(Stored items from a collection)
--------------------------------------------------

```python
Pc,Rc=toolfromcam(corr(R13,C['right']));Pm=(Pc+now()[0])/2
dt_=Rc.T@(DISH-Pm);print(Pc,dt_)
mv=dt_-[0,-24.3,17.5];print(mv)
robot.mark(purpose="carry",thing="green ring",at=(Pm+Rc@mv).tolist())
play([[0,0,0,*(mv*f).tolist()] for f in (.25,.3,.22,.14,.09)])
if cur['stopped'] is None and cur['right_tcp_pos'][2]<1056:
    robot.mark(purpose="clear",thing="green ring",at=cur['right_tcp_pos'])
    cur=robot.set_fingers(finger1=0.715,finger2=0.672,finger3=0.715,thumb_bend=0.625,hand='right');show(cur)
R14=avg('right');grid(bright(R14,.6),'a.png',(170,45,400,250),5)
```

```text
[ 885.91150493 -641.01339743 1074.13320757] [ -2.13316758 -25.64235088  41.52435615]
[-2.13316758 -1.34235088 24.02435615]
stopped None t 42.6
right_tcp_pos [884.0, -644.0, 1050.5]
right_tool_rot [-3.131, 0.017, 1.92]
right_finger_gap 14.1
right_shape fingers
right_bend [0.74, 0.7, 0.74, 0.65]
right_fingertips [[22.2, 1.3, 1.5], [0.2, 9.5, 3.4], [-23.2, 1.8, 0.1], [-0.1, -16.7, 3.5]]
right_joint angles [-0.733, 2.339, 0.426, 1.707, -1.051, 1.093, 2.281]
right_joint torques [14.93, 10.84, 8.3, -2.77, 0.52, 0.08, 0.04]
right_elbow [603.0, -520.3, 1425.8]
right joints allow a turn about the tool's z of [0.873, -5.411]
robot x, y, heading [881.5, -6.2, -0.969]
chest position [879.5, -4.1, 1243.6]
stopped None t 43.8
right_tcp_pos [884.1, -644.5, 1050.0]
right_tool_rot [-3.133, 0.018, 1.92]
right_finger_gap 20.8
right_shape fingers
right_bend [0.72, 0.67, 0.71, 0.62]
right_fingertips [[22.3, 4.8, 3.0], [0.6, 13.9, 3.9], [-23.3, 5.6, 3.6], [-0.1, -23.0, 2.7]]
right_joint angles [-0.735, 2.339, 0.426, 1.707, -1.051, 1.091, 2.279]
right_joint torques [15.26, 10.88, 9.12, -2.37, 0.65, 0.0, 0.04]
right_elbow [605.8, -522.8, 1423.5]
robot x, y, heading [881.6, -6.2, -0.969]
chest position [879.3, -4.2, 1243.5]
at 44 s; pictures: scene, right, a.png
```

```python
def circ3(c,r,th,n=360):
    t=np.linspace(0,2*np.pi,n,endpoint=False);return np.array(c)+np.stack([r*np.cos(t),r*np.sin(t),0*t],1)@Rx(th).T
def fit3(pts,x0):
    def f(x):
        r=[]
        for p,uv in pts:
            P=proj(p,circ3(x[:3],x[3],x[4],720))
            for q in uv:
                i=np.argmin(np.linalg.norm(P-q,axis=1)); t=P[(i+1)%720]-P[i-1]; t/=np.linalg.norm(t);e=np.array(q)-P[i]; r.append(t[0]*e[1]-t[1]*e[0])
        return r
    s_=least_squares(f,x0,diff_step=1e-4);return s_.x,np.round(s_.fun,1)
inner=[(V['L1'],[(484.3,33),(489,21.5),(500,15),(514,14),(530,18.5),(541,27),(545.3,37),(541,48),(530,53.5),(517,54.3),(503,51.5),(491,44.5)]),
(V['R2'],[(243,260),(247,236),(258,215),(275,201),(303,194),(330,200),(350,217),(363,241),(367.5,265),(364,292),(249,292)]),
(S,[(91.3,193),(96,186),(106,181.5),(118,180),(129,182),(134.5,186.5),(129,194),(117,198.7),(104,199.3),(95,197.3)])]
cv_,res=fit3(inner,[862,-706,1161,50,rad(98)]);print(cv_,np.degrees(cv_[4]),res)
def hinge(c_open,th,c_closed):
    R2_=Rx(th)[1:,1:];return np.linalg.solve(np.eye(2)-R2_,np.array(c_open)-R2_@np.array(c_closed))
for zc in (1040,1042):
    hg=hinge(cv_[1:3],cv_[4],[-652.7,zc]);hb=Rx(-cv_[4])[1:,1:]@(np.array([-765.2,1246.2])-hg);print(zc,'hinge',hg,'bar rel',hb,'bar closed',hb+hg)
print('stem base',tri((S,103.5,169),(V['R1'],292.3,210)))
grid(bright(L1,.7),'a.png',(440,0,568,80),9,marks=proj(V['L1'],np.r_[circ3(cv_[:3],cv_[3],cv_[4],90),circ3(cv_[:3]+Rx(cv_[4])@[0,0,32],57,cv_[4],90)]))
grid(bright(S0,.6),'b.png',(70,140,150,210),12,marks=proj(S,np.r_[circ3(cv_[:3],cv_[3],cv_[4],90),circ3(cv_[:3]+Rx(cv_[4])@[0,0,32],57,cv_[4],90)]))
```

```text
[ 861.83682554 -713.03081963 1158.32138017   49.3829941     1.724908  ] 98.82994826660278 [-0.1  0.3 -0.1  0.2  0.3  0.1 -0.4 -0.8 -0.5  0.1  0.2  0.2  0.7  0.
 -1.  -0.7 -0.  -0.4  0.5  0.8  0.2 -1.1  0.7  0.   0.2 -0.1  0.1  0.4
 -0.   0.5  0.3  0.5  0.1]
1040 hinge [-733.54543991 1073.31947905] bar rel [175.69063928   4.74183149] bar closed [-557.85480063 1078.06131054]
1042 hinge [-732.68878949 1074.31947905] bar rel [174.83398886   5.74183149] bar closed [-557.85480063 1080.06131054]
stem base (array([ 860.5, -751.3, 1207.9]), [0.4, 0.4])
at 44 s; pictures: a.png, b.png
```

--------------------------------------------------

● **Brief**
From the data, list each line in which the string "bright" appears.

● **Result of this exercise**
R14=avg('right');grid(bright(R14,.6),'a.png',(170,45,400,250),5)
grid(bright(L1,.7),'a.png',(440,0,568,80),9,marks=proj(V['L1'],np.r_[circ3(cv_[:3],cv_[3],cv_[4],90),circ3(cv_[:3]+Rx(cv_[4])@[0,0,32],57,cv_[4],90)]))
grid(bright(S0,.6),'b.png',(70,140,150,210),12,marks=proj(S,np.r_[circ3(cv_[:3],cv_[3],cv_[4],90),circ3(cv_[:3]+Rx(cv_[4])@[0,0,32],57,cv_[4],90)]))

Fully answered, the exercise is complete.